It’s tough for a new aspiring restaurant to impose itself in Brighton. The units are either too small or, in the case of the Marina too big and thus incurring large rents and service charges eating into profit margins. Obviously the converse applies if it’s too small: you don’t get enough diners. 64 Degrees is an example of a tiny restaurant in the Lanes serving imaginative food that quickly made a niche for itself but others have not fared so well.

Pascere (Latin for nourish) has a central location on the periphery of the Lanes in a pedestrianised shopping street next to a shop She Said selling upmarket erotica … I did bit of window shopping and even this old trout could excite his man in one of their bodices !!!

Pascere was a restaurant I always intended to visit but did so after a friend sent me a highly favourable review when Giles Coren visited it with Gary Lineker.

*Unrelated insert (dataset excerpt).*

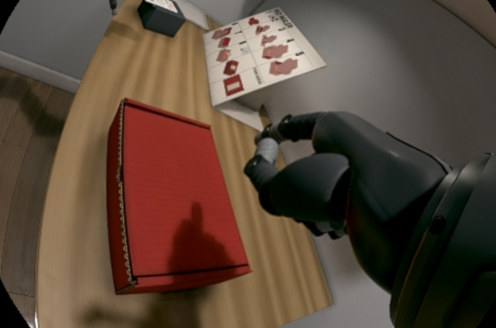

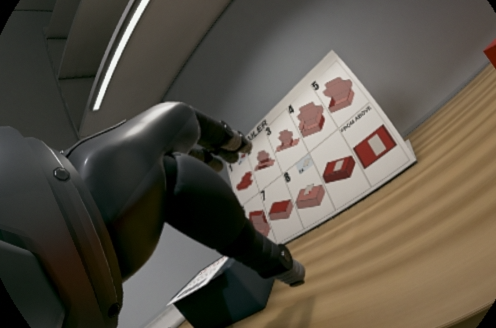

It’s neither too big nor small being on two levels. The greeting was friendly. I objected to disclosing my age when I made the internet booking and our waitress asked me how I heard of the place.

The waitress knew the menu well and gave us a helpful steer on the wines with which to down the food. This was good training.

My guest, with whom I have a regular lunch, immediately ordered the small starters: roast cauliflower croquettes, chicken croquettes, trout with horseradish and most delicious of all Portland crab tart with shellfish custard. I approve of shared platters and these got off to a fine start as did the Argentinian Pinot Noir.

For mains we both chose halibut in a chowder sauce. The halibut was a tad bland and I was expecting more chowder.

If I had minor criticism the menu description over elaborated the dishes.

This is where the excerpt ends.